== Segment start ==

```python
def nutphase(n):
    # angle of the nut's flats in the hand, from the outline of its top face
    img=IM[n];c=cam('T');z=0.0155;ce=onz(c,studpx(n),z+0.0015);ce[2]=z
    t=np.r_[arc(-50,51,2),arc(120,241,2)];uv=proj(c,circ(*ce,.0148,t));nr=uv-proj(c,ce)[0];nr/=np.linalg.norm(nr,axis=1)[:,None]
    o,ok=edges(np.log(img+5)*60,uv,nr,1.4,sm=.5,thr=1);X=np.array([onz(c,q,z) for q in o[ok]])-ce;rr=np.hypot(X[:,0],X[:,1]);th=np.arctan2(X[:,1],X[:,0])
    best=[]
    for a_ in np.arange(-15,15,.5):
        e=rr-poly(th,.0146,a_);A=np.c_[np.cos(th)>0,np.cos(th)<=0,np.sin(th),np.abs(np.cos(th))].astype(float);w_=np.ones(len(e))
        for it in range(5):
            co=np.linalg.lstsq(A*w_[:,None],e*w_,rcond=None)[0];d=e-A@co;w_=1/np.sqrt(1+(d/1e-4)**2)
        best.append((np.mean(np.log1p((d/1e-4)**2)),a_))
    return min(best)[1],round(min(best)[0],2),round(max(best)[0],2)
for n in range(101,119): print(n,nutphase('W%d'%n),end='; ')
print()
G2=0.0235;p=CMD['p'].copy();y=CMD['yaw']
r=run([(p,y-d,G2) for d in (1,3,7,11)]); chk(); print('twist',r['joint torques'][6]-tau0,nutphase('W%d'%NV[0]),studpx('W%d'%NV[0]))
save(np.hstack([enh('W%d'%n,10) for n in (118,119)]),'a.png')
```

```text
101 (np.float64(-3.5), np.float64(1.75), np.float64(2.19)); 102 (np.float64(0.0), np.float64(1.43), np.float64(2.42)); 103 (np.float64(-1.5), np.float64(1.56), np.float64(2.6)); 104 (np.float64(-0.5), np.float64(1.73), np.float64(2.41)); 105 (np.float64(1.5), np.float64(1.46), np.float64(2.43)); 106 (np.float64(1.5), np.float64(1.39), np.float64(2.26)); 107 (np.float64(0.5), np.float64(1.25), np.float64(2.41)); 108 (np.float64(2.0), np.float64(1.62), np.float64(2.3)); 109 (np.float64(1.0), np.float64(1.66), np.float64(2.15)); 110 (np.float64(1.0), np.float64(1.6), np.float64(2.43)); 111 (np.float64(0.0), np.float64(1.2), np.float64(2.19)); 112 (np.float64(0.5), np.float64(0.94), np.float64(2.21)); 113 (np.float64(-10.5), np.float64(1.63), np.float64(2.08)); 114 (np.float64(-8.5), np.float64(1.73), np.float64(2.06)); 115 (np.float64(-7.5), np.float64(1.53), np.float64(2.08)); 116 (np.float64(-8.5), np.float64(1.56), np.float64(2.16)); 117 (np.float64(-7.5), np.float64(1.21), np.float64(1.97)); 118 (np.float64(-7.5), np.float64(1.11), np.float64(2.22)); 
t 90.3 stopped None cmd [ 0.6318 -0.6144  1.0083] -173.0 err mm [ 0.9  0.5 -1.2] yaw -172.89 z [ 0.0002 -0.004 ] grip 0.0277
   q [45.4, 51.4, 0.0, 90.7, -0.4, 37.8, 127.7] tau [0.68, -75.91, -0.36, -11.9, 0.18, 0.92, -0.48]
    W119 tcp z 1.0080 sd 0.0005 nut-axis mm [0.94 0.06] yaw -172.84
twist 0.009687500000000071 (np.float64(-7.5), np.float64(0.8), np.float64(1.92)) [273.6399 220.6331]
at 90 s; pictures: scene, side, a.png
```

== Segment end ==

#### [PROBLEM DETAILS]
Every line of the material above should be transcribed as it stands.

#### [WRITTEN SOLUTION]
```python
def nutphase(n):
    # angle of the nut's flats in the hand, from the outline of its top face
    img=IM[n];c=cam('T');z=0.0155;ce=onz(c,studpx(n),z+0.0015);ce[2]=z
    t=np.r_[arc(-50,51,2),arc(120,241,2)];uv=proj(c,circ(*ce,.0148,t));nr=uv-proj(c,ce)[0];nr/=np.linalg.norm(nr,axis=1)[:,None]
    o,ok=edges(np.log(img+5)*60,uv,nr,1.4,sm=.5,thr=1);X=np.array([onz(c,q,z) for q in o[ok]])-ce;rr=np.hypot(X[:,0],X[:,1]);th=np.arctan2(X[:,1],X[:,0])
    best=[]
    for a_ in np.arange(-15,15,.5):
        e=rr-poly(th,.0146,a_);A=np.c_[np.cos(th)>0,np.cos(th)<=0,np.sin(th),np.abs(np.cos(th))].astype(float);w_=np.ones(len(e))
        for it in range(5):
            co=np.linalg.lstsq(A*w_[:,None],e*w_,rcond=None)[0];d=e-A@co;w_=1/np.sqrt(1+(d/1e-4)**2)
        best.append((np.mean(np.log1p((d/1e-4)**2)),a_))
    return min(best)[1],round(min(best)[0],2),round(max(best)[0],2)
for n in range(101,119): print(n,nutphase('W%d'%n),end='; ')
print()
G2=0.0235;p=CMD['p'].copy();y=CMD['yaw']
r=run([(p,y-d,G2) for d in (1,3,7,11)]); chk(); print('twist',r['joint torques'][6]-tau0,nutphase('W%d'%NV[0]),studpx('W%d'%NV[0]))
save(np.hstack([enh('W%d'%n,10) for n in (118,119)]),'a.png')
```

```text
101 (np.float64(-3.5), np.float64(1.75), np.float64(2.19)); 102 (np.float64(0.0), np.float64(1.43), np.float64(2.42)); 103 (np.float64(-1.5), np.float64(1.56), np.float64(2.6)); 104 (np.float64(-0.5), np.float64(1.73), np.float64(2.41)); 105 (np.float64(1.5), np.float64(1.46), np.float64(2.43)); 106 (np.float64(1.5), np.float64(1.39), np.float64(2.26)); 107 (np.float64(0.5), np.float64(1.25), np.float64(2.41)); 108 (np.float64(2.0), np.float64(1.62), np.float64(2.3)); 109 (np.float64(1.0), np.float64(1.66), np.float64(2.15)); 110 (np.float64(1.0), np.float64(1.6), np.float64(2.43)); 111 (np.float64(0.0), np.float64(1.2), np.float64(2.19)); 112 (np.float64(0.5), np.float64(0.94), np.float64(2.21)); 113 (np.float64(-10.5), np.float64(1.63), np.float64(2.08)); 114 (np.float64(-8.5), np.float64(1.73), np.float64(2.06)); 115 (np.float64(-7.5), np.float64(1.53), np.float64(2.08)); 116 (np.float64(-8.5), np.float64(1.56), np.float64(2.16)); 117 (np.float64(-7.5), np.float64(1.21), np.float64(1.97)); 118 (np.float64(-7.5), np.float64(1.11), np.float64(2.22)); 
t 90.3 stopped None cmd [ 0.6318 -0.6144  1.0083] -173.0 err mm [ 0.9  0.5 -1.2] yaw -172.89 z [ 0.0002 -0.004 ] grip 0.0277
   q [45.4, 51.4, 0.0, 90.7, -0.4, 37.8, 127.7] tau [0.68, -75.91, -0.36, -11.9, 0.18, 0.92, -0.48]
    W119 tcp z 1.0080 sd 0.0005 nut-axis mm [0.94 0.06] yaw -172.84
twist 0.009687500000000071 (np.float64(-7.5), np.float64(0.8), np.float64(1.92)) [273.6399 220.6331]
at 90 s; pictures: scene, side, a.png
```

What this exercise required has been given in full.